He got in and drove to her cottage. She had been released from hospital but was obviously not home yet.

He stared at the cottage in frustration. Then he felt in the guttering above the door where locals usually hid a door key, but there was nothing there. Perhaps Patricia had not even bothered to lock up. He tried the door handle, and to his relief the door opened.

He went in and searched for the bedroom, finding it off the kitchen at the back.

There was a wardrobe over on the far wall. He swung open the door. There were a few tailored suits and dresses and, on a shelf above, an assortment of hats.

He slowly lifted out a blue tweed suit and laid it on the bed and began to go over it inch by inch. And then down at the hem of the skirt, he found where two threads had been tugged out.

He sat down suddenly on the bed. He could hardly go back to Lochdubh and find these threads and present them as evidence, for he would be charged with suppressing evidence.

He was sure now she had murdered both Jamie and Penelope.

And then he heard cars driving up outside. He went to the window. In the first black official car was Patricia with Superintendent Peter Daviot; in the second were Lovelace, Mac-nab and Anderson.

He went to the outside door and opened it. Peter Daviot was helping Patricia from the car. Lovelace and the two detectives had gathered around.

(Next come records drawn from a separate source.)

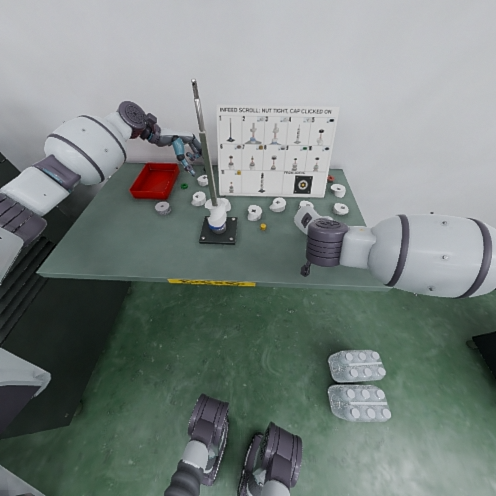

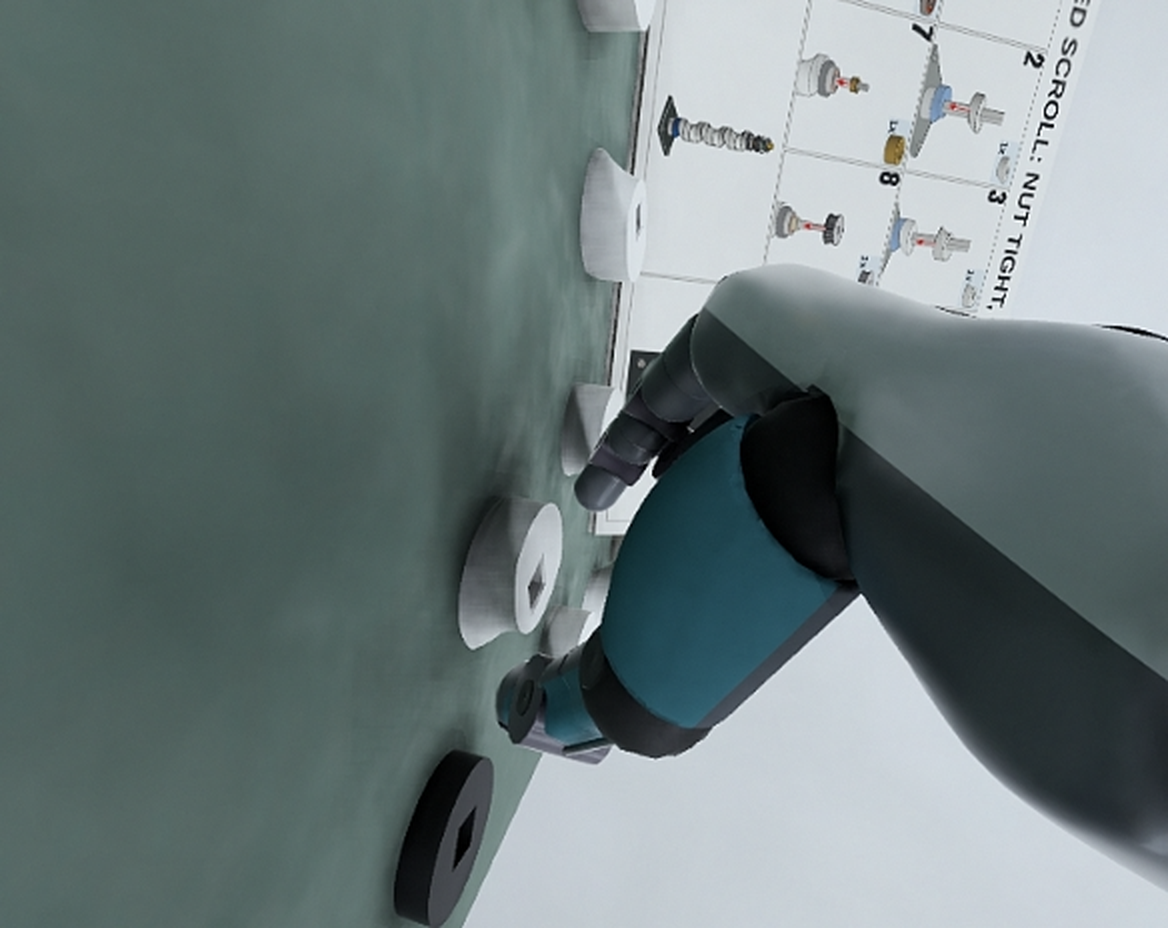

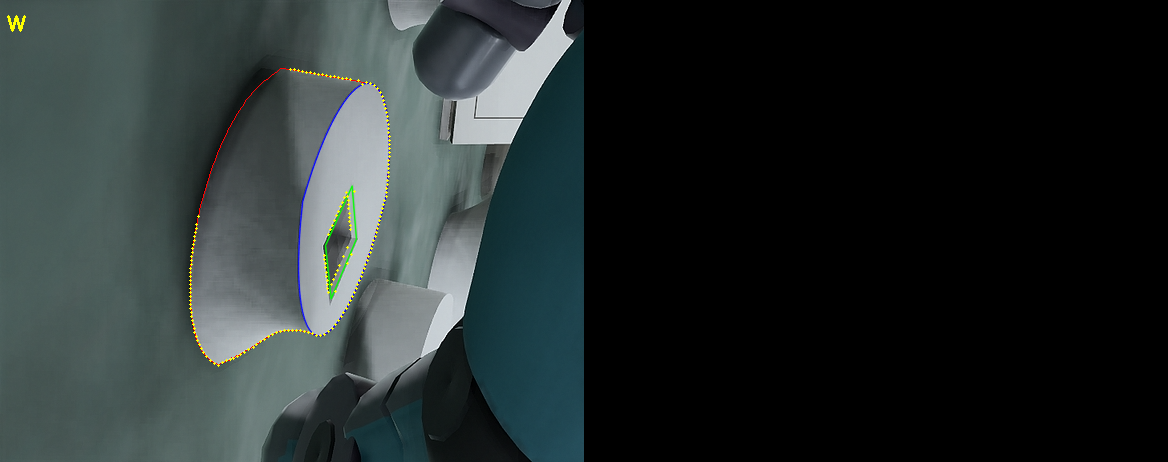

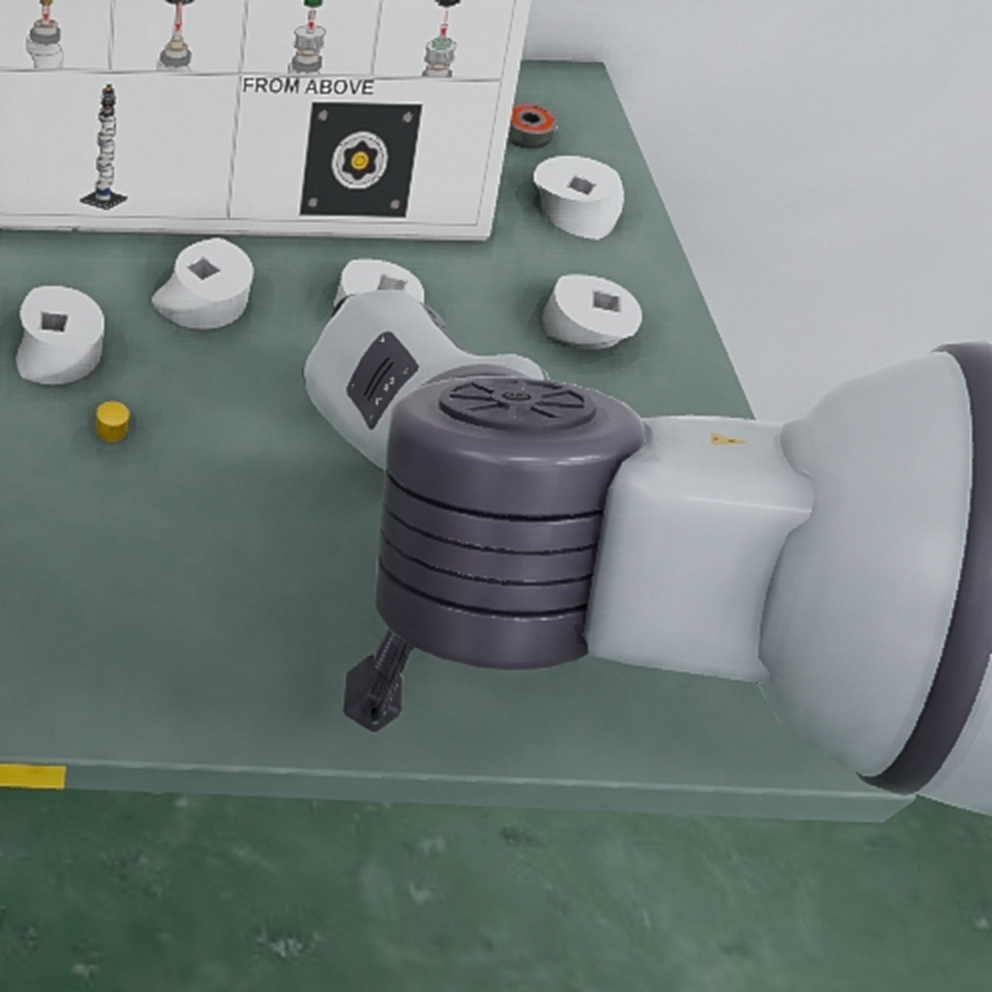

“We must assure you again, Miss Martyn-Broyd, of our deepest apologies,” Mr. Daviot was saying, when Lovelace suddenly saw Hamish standing there.

“What are you doing?” he shouted.

They all turned to stare at him.

“I think we had better all go inside,” said Hamish.

“You’d better have a damned good reason to explain what you are doing in Miss Martyn-Broyd’s cottage,” said Lovelace.

But Patricia, with an odd little smile on her face, had already walked forward. Hamish stood aside, and they all trooped into the parlour.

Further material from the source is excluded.